Mobetah in St. Pete Beach Florida just prior to leaving for the Northwestern Caribbean

Mobetah in St. Pete Beach Florida just prior to leaving for the Northwestern Caribbean

About Us

Until his retirement, Bill Was a Landscape Architect for the National Park Service and Pat was a Physical Therapist.

Sunday, April 11, 2010

Belize Continued

We are still in Palencia, Belize. We have been here so long, working on and waiting on the potential condo sale, that we have been able to catch a lot of sports. We joined several other cruisers for the last games of the NCAA men's basketball tournament, and now it's the Master's golf tournament.

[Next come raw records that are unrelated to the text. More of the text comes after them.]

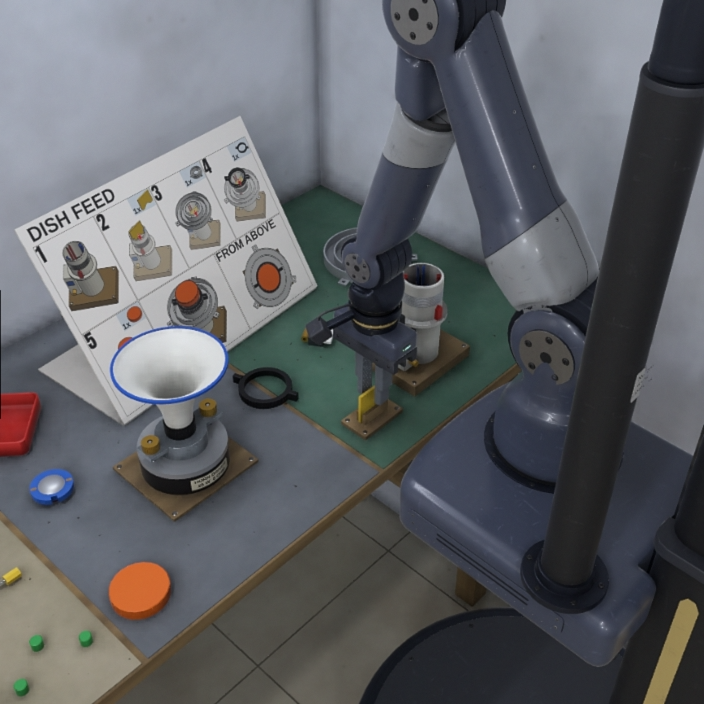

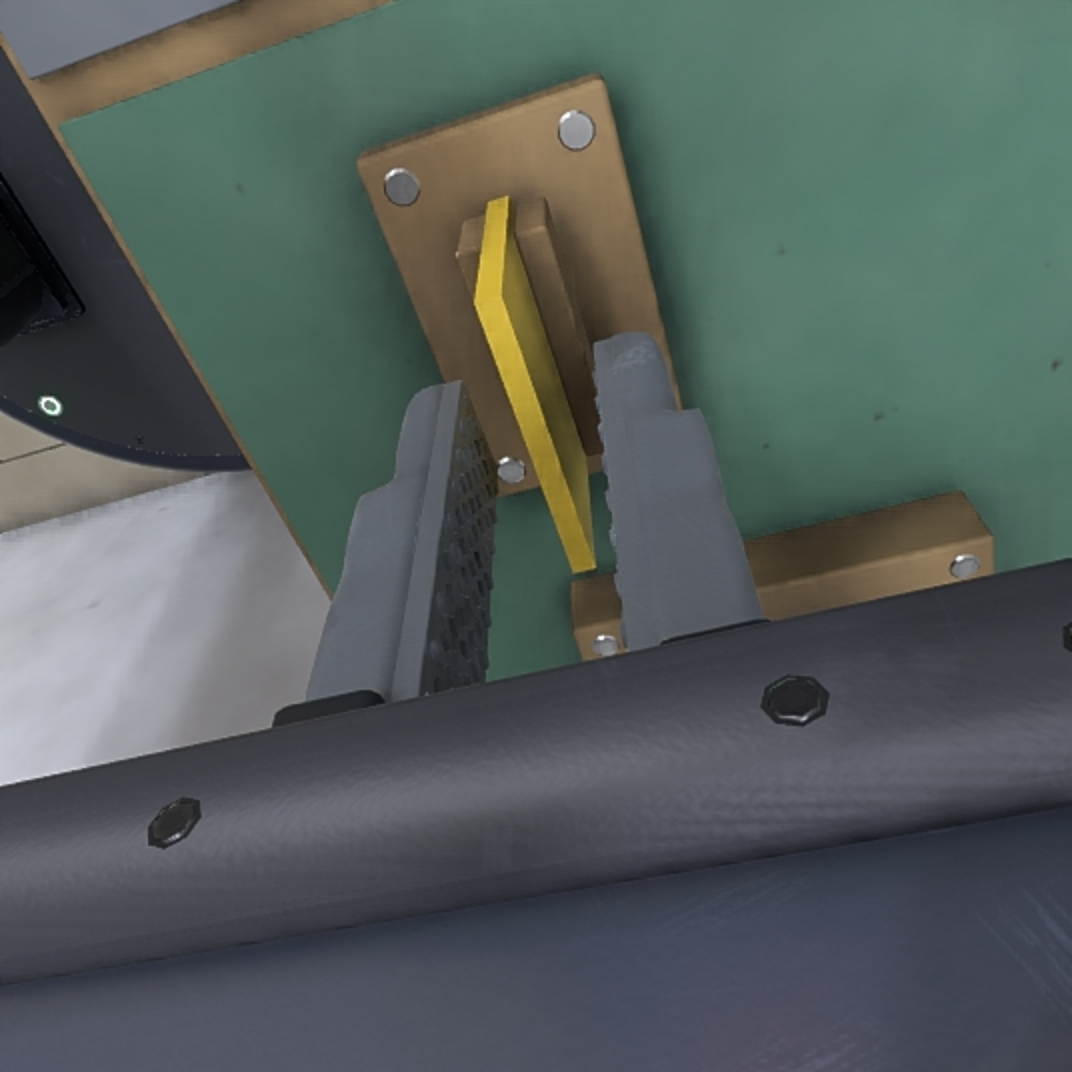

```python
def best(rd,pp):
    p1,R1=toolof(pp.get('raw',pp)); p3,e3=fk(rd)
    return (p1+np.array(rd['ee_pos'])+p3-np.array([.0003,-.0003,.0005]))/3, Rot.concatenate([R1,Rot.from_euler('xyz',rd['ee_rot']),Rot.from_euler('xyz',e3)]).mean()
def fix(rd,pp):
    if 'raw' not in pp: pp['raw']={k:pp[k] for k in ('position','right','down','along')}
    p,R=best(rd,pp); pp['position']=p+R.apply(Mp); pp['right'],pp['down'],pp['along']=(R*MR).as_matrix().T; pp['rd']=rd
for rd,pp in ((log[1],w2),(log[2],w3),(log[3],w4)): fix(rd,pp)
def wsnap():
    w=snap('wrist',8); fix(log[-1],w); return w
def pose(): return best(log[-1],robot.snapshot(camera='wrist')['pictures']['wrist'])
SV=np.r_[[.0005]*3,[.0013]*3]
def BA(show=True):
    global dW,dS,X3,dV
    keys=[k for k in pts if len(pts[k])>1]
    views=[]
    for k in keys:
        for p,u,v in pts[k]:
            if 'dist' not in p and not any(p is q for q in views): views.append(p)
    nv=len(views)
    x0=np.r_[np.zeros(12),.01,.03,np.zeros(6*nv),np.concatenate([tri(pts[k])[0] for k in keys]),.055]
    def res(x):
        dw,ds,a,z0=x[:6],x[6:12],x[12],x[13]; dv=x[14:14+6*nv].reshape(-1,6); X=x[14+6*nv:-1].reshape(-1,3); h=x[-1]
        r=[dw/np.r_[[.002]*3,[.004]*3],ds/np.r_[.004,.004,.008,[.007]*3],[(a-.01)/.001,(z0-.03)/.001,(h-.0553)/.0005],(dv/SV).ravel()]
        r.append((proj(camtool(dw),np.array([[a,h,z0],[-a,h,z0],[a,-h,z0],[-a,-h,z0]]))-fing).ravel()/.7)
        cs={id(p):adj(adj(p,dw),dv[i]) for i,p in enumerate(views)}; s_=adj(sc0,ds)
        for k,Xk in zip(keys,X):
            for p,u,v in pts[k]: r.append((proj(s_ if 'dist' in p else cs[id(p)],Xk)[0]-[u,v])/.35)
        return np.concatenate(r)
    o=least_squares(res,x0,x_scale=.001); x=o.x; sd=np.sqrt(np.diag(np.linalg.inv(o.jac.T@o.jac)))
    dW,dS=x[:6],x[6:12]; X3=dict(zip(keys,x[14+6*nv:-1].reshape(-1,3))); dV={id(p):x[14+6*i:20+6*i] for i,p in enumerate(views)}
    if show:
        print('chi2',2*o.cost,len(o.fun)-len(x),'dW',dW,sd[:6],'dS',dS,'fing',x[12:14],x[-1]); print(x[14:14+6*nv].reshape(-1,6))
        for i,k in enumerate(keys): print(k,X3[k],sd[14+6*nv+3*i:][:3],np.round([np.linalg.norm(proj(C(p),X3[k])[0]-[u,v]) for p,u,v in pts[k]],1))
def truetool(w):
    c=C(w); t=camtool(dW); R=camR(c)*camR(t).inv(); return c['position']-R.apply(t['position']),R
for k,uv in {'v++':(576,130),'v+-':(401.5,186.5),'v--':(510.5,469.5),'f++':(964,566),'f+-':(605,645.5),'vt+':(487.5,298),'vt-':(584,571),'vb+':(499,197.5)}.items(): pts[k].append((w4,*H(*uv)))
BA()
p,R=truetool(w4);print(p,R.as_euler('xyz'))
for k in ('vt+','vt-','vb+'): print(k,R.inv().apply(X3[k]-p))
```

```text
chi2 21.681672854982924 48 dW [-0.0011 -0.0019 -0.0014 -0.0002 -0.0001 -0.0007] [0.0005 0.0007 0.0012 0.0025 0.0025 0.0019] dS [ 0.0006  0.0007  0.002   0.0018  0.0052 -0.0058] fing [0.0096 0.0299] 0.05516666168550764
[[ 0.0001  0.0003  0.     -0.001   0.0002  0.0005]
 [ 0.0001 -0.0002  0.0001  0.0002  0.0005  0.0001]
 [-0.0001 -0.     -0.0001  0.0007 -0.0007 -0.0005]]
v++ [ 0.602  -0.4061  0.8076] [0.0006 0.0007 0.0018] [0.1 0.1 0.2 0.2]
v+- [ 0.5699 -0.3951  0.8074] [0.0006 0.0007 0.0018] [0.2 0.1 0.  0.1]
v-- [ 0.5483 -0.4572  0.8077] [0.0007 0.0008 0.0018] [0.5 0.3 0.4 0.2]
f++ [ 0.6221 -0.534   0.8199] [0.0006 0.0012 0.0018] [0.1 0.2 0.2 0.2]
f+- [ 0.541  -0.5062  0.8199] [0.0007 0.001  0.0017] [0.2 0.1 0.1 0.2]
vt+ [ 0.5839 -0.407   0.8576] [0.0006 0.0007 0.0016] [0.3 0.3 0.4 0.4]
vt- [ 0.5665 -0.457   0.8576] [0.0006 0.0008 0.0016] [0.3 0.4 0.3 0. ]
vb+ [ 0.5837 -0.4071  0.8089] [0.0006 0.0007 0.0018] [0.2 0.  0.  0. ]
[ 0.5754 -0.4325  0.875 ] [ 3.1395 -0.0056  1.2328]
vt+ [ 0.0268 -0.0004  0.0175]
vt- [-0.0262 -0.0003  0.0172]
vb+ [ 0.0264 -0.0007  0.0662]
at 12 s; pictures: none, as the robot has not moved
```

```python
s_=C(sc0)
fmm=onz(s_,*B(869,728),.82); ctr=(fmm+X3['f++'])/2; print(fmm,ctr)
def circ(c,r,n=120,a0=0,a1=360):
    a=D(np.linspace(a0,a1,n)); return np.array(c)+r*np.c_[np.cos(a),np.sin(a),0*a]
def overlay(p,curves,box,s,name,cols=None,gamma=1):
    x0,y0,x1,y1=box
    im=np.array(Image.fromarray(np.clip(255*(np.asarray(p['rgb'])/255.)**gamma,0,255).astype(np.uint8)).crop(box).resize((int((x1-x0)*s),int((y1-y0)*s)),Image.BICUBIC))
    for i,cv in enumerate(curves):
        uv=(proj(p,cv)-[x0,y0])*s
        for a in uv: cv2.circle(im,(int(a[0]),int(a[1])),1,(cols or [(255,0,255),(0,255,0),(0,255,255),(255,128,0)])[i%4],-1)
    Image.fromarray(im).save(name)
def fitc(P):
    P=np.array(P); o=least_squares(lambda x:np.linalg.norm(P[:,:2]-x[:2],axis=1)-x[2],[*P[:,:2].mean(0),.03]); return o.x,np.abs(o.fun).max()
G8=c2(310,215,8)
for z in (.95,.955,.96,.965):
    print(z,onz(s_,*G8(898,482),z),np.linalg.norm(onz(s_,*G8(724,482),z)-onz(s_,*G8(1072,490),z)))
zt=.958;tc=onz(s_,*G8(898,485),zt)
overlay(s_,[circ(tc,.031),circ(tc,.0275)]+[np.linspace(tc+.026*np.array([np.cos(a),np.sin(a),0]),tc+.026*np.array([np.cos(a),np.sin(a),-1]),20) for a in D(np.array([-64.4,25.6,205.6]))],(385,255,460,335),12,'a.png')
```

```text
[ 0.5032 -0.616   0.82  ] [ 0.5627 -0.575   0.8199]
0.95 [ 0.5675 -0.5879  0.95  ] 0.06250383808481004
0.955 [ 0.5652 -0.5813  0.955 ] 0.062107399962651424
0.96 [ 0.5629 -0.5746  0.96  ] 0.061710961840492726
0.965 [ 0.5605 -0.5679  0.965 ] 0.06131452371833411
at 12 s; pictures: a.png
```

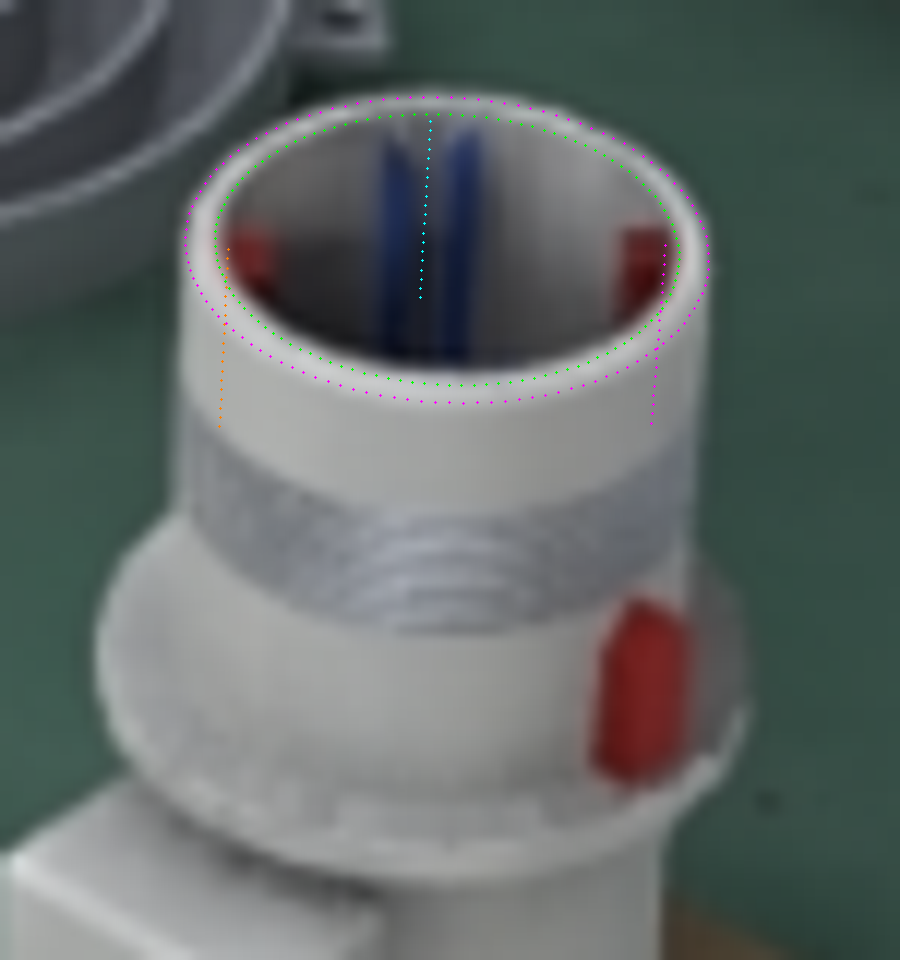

We were able to get away for a few days to South Long Cocoa Caye with LeeAnn and David on Live Sea Lee and Tom and Yvonne on Scrammin'. They are both boats in the marina in Guatemala where we are headed. We were able to get in some good snorkeling and visited with an old Guatemalan fisherman and his grandson, who were living in a fishing shack on the island for a month while they went shark fishing at night. One night they caught a 5 ft bull shark and two 4 ft nurse sharks. We watched them cutting up the bull shark to dry the meat. They gave one boat two huge stone crabs and another the jaws of the bull shark, so they made up "care packages" of canned goods, rice, etc for them. They never made it to our boat with anything. One afternoon we had a cookout on the beach, and the young boy joined us. He brought coconuts and cut them opened with a machete for us to drink the coconut water. Later, he ate a big plate of picnic food with us and carried a plate of hot dogs an brownies anong with a Coke back to his Papa.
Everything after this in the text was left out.